Entre opulence insolente, influence dans le secteur minier et diplomatie de façade, la Première dame autoproclamée illustre les contradictions d’un pouvoir bâti sur le sang et la corruption.
De la rigueur militaire à la tentation de l’or
Née à Chabeuil, dans la Drôme, Lauriane Darboux a fait ses armes dans la gendarmerie française. Après une formation à Tulle et un passage par la Garde républicaine à Paris, elle devient sous-officier en 2006 et sert à Valence dans le groupe anti-cambriolage. Récompensée en 2014 pour son rôle dans une enquête sur des vols, elle gravit les échelons jusqu’au grade de maréchal des logis-chef en 2016.
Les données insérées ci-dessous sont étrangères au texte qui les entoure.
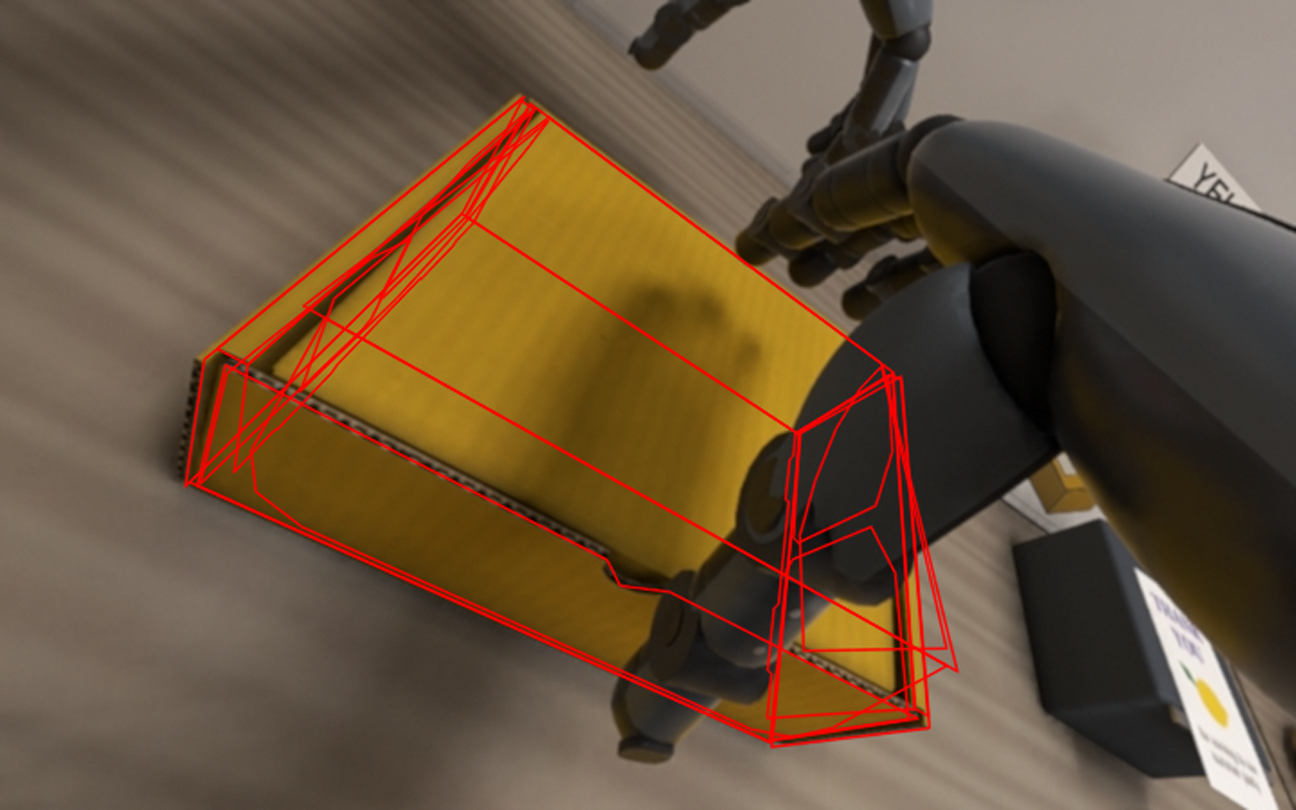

Ironie du destin : celle qui traquait les voleurs en France est accusée aujourd’hui d’incarner le recel au sommet de l’État guinéen.
Une opulence indécente au sommet de l’État
Mariée à Mamady Doumbouya, l’auteur du coup d’État du 5 septembre 2021, Lauriane s’est hissée au rang de Première dame. Un titre sans reconnaissance constitutionnelle, mais qui lui ouvre les caisses de l’État. Entre jets privés, villas somptueuses, diamants et bijoux, elle s’affiche désormais dans un luxe insolent.
« En France, elle contribuait à stopper les voleurs. En Guinée, elle contribue à institutionnaliser le vol », glisse un observateur guinéen.
L’ombre militaire derrière le trône
Si elle n’apparaît que rarement en première ligne, Lauriane a gardé de son passé de gendarme une capacité d’organisation et une discipline qui renforcent son influence. Dans un pays où l’armée est devenue la colonne vertébrale du régime, son profil d’ancienne officier judiciaire lui confère une aura d’intouchable. Elle incarne la face policée du pouvoir, masquant la brutalité des répressions.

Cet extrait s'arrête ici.